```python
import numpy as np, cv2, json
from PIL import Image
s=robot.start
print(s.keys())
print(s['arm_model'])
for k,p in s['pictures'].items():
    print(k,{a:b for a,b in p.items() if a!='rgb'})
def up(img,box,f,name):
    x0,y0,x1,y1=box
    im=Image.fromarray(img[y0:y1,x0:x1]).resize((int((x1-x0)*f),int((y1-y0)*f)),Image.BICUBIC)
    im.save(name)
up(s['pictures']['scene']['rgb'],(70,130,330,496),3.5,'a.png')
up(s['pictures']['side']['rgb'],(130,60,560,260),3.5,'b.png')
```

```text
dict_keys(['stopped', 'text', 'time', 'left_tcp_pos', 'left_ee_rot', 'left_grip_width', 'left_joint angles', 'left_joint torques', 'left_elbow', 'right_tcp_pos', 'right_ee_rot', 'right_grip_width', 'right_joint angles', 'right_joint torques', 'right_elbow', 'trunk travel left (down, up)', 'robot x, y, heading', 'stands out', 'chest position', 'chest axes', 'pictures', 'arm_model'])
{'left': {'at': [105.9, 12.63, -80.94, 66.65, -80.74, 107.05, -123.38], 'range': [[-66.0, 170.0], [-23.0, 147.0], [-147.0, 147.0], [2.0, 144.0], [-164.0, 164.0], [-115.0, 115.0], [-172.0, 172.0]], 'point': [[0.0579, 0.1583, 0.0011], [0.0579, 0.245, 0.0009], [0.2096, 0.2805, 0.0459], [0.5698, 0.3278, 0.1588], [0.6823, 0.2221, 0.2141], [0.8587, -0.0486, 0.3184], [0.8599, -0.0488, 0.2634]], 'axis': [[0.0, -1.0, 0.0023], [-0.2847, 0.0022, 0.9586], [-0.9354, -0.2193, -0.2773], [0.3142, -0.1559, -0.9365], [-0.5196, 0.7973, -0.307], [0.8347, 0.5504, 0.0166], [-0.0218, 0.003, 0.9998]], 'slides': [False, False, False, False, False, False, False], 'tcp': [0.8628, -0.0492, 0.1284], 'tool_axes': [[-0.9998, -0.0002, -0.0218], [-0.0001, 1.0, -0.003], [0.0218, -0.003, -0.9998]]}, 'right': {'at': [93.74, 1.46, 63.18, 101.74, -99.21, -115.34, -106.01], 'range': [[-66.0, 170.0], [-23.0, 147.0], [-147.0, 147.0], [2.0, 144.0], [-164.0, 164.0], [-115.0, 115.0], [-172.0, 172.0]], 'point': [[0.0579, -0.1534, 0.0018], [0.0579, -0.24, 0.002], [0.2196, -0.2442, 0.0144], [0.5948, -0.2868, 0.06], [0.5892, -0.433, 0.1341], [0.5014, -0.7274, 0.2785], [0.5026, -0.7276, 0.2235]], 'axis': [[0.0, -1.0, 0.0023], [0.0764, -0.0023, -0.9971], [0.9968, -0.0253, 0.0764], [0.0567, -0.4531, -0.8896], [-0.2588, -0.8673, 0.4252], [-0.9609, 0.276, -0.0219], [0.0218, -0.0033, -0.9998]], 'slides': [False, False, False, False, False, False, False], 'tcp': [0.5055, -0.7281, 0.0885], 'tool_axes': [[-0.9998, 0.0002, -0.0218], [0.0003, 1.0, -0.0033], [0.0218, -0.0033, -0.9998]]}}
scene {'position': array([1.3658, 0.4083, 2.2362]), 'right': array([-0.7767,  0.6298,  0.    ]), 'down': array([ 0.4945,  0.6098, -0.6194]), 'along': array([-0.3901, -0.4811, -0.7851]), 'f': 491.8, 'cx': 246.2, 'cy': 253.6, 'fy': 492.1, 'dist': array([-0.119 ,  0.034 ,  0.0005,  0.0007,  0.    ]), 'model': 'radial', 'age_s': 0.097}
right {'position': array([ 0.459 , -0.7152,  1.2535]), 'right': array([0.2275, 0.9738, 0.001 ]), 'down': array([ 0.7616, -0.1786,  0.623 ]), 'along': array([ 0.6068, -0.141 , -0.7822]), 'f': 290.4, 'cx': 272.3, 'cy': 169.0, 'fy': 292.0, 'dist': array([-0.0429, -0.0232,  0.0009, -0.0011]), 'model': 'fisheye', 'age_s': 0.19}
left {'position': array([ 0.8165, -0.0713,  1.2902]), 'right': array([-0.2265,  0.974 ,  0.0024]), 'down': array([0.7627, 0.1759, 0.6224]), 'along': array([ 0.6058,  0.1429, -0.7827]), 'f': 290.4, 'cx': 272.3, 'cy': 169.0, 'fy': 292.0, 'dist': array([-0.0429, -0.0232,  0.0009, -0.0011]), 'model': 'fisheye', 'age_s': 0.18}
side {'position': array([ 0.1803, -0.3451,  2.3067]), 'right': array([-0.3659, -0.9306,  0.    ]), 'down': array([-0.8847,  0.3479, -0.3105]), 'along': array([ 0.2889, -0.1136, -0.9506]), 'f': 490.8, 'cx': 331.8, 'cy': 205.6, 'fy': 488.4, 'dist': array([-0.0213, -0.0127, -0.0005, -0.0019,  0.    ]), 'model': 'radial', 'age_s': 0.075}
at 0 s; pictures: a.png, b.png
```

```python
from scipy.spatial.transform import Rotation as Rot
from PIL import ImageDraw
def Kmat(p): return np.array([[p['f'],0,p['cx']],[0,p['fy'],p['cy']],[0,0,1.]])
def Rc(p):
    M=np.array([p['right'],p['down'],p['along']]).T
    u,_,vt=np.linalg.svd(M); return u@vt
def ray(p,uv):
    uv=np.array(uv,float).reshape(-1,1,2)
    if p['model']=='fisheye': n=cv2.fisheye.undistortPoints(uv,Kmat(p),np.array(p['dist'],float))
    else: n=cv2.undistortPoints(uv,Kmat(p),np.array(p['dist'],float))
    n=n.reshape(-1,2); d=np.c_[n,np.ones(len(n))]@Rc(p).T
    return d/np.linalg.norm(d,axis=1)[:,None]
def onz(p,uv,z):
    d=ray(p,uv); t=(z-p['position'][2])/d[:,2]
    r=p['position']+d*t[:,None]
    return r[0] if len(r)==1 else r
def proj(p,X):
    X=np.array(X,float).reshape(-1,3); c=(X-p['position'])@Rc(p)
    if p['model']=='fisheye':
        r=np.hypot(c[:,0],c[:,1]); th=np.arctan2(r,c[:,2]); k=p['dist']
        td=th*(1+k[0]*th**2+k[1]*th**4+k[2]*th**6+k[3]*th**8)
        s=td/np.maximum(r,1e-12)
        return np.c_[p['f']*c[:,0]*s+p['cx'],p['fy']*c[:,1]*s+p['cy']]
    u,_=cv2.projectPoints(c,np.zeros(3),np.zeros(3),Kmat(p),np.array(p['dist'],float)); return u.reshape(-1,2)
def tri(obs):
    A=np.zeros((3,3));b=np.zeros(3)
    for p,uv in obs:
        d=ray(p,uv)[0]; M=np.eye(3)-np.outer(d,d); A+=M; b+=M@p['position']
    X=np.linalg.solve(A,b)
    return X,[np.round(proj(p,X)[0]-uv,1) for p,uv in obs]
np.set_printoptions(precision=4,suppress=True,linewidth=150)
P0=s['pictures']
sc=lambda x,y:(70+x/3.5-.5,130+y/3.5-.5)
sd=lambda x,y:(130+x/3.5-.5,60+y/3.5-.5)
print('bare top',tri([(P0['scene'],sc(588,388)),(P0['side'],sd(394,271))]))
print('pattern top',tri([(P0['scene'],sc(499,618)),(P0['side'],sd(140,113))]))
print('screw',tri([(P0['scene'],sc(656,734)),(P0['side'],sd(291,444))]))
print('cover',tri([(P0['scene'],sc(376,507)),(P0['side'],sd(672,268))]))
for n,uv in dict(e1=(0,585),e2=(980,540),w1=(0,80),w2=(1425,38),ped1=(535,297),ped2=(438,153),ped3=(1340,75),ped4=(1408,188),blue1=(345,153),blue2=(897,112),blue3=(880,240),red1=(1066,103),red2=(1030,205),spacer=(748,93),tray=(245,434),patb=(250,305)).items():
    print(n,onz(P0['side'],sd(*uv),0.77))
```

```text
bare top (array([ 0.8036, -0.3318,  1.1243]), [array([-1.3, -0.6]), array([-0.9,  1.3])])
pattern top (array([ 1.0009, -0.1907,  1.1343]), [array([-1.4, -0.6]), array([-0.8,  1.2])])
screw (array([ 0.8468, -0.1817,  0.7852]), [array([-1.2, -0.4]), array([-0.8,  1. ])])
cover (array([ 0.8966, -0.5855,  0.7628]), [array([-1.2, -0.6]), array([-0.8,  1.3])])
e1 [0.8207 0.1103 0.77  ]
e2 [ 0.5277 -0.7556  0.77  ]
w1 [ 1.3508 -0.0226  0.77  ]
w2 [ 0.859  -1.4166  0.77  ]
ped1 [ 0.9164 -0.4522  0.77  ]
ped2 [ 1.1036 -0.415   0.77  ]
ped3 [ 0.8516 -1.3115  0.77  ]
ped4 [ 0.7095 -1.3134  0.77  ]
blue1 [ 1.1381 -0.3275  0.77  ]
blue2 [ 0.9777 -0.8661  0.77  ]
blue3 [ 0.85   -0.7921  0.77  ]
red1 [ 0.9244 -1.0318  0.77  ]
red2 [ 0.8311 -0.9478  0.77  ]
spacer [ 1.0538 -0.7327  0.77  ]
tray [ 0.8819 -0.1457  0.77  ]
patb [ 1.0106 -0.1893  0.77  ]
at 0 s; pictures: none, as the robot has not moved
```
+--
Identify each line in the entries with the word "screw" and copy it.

print('screw',tri([(P0['scene'],sc(656,734)),(P0['side'],sd(291,444))]))
screw (array([ 0.8468, -0.1817,  0.7852]), [array([-1.2, -0.4]), array([-0.8,  1. ])])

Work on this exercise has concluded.